In the present study, DP treatment was found to significantly inhibit the phosphorylation of JAK2, STAT3, AKT and FOXO3a. In addition, at the protein level, DP decreased JAK2 and STAT3 expression, whereas it had no obvious effect on AKT and FOXO3a expression. Treatment with DP also reduced Bcl-2 expression and increased p21 expression, both of which are regulated by AKT and STAT3. These results suggest that the JAK2/STAT3 and AKT/FOXO3a signaling pathways were involved, at least partly, in the regulation of apoptosis and cell cycle arrest induced by DP in ESCC cells. Our results are consistent with the findings of a previous study reporting that DP induced apoptosis in human gastric adenocarcinoma SGC-7901 cells via inhibition of AKT activity (15). Increasing evidence has shown that the STAT3 and AKT pathways exert their function interactively or independently in different cellular contexts (42,43). Therefore, further experiments are needed to determine whether there is a crosstalk between the STAT3 and AKT pathways in DP-treated ESCC cells.

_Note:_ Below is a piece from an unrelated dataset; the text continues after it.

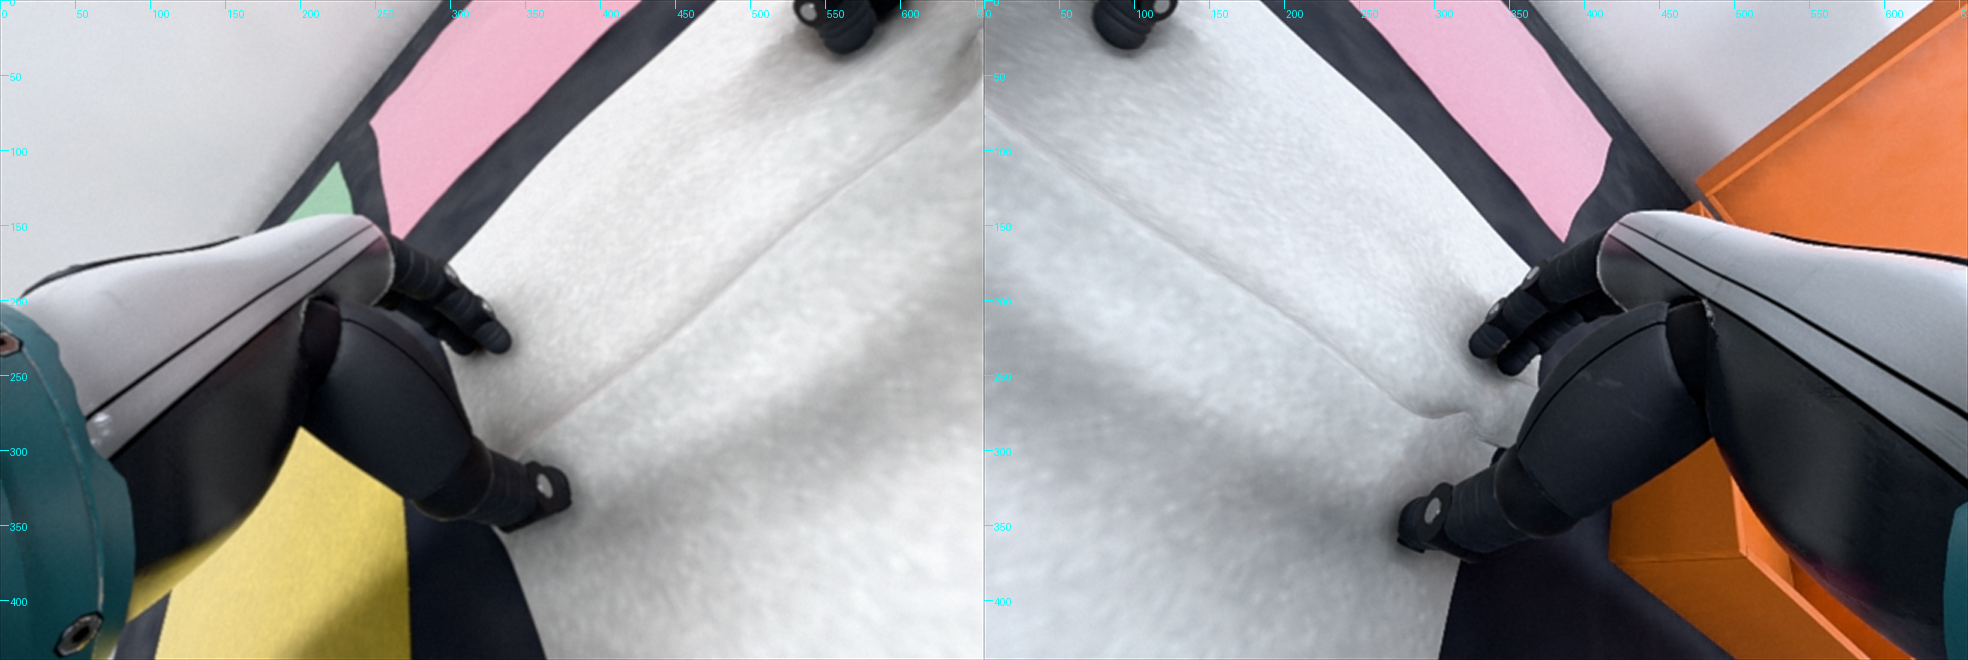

The ideal drug for the treatment of cancer should efficiently inhibit cancer cell proliferation but have little cytotoxicity on normal cells. In the present study, DP showed a more potent cytotoxic effect on ESCC cells compared with human normal liver cell, yet one limitation of our study was that the cytotoxicity of DP on esophageal epithelial cells was not confirmed.

In conclusion, in the present study, DP was found to reduce the viability and inhibit the proliferation of ESCC cells. In addition, DP treatment induced extrinsic and intrinsic apoptosis, and resulted in cell cycle arrest at the G2/M phase. Moreover, the JAK2/STAT3 and AKT/FOXO3a signaling pathways were inhibited by DP treatment. Together, our results indicate that DP is a promising agent for use in the development of new drugs to treat ESCC.